Sudah saatnya kita untuk lebih peka dan realistis melihat kondisi sosial disekitar kita. Jika menjumpai ada masyarakat yang membutuhkan bantuan sosial, kita bisa sampaikan atau laporkan kepada pemerintah setempat baik ditingkat RT/RW, kampung/desa, kelurahan, kecamatan/distrik, kab/kota, provinisi maupun pemeritah pusat.

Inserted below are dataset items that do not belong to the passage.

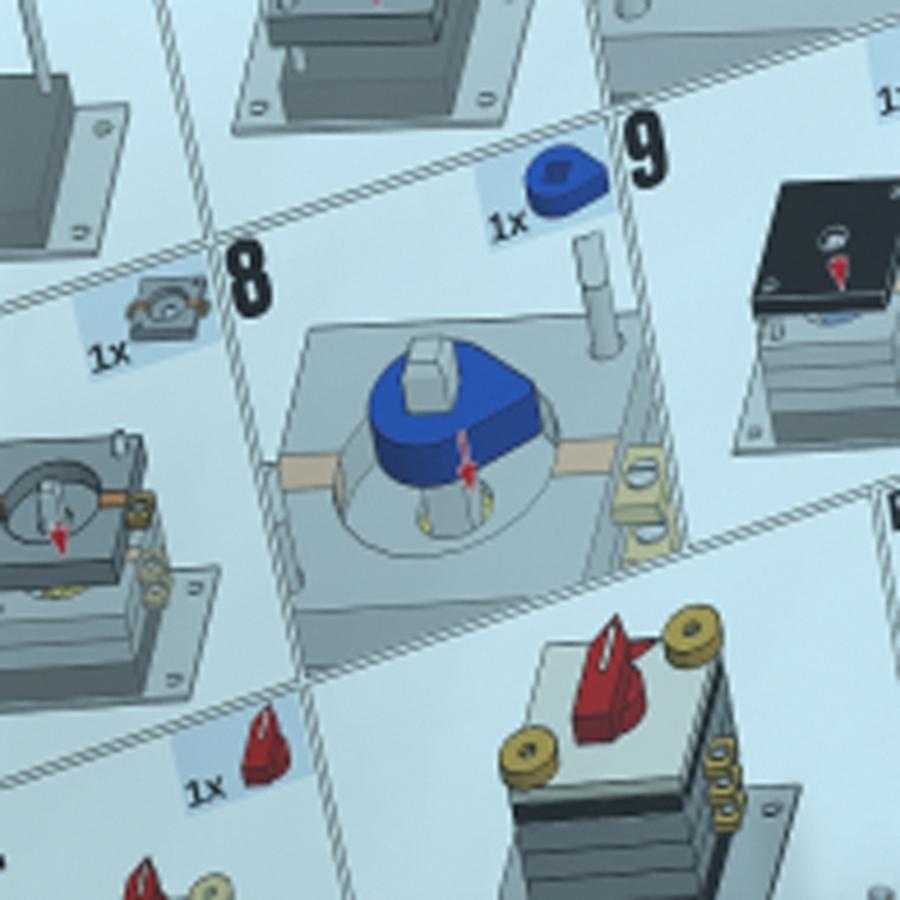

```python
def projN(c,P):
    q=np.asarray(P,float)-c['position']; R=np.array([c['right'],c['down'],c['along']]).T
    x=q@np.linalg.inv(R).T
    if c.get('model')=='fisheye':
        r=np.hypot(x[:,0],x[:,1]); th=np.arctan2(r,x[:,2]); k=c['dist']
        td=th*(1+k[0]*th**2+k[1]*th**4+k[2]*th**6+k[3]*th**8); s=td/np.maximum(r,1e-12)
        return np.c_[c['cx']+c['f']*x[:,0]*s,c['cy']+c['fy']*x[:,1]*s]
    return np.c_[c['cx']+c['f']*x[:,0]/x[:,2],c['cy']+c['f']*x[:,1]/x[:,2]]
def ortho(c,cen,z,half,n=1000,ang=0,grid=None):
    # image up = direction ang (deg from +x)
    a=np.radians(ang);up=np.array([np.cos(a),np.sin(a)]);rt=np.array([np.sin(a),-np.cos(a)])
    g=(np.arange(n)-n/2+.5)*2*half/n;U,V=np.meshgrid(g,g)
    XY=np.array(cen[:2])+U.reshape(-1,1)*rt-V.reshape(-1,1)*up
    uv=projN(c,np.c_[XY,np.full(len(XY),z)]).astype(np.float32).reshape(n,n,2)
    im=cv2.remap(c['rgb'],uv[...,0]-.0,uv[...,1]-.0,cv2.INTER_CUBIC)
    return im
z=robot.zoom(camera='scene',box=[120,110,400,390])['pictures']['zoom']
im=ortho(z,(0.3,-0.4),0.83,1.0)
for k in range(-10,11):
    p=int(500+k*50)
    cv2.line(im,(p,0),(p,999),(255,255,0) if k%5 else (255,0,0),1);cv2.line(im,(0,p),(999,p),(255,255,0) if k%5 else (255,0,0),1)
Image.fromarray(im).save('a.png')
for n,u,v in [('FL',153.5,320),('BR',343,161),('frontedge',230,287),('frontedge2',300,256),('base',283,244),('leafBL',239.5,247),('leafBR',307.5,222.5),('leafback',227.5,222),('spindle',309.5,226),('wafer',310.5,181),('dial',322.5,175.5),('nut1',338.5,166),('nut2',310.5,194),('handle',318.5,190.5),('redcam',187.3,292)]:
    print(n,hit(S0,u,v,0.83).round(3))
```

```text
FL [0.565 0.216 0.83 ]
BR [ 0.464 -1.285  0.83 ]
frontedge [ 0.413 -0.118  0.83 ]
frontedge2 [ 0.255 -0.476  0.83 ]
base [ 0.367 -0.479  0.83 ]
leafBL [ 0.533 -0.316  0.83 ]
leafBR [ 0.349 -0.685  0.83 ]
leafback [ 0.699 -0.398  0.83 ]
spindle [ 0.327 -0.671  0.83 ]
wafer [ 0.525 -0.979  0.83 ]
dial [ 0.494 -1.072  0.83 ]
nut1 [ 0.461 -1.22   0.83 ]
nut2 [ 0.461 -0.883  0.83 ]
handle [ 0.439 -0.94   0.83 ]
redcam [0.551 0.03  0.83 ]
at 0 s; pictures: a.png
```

Namun jika pemerintah lambat atau tidak merespon, mari ramai-ramai kita blow up melalui media massa maupun saluran yang lainnya sampai seviral – viralnya, karena dengan viral akan menarik perhatian pemerintah.
Kenapa harus diawasi?
Tahun ini hingga bulan Juni saja, Kementerian Sosial (Kemensos) menemukan daftar penerima bantuan sosial (Bansos) yang seharusnya tidak berhak menerima. Dalam temuan kali ini, terdeteksi adanya 10.249 Keluarga Penerima Manfaat (KPM) penerima bansos sembako/BPNT (bantuan pangan non tunai) yang tak layak menerima Bansos. Angka tersebut bukanlah jumlah yang sedikit. Sebanyak 10.249 rakyat miskin tidak mendapat haknya.
Data tersebut terdeteksi melalui sistem di Ditjen Administrasi Hukum Umum (AHU) Kementerian Hukum dan HAM (Kemenkumham) setelah dilakukan menyesuaikan data penerima bansos oleh Badan Pemeriksa Keuangan (BPK). Diketahui jika diantara nama-nama tersebut justru menempati jabatan direksi dan pejabat tertentu di sejumlah perusahaan.
Nama-nama tersebut terdaftar sebagai orang miskin dengan pekerjaan sebagai cleaning service atau buruh, tetapi faktanya mereka tercatat sebagai pejabat atau pengurus dalam sebuah perusahaan. Bagaimana mungkin kekeliruan fatal ini dapat terjadi.
Disinilah pentingnya peran masyarakat dalam mengawasi dan mengontrol pemerintah dalam menjalankan amanat UUD 1945 Pasal 34 ayat (1). Sehingga, siapapun bisa melakukan advokasi bagi kaum Fakir Miskin dan Anak Terlantar.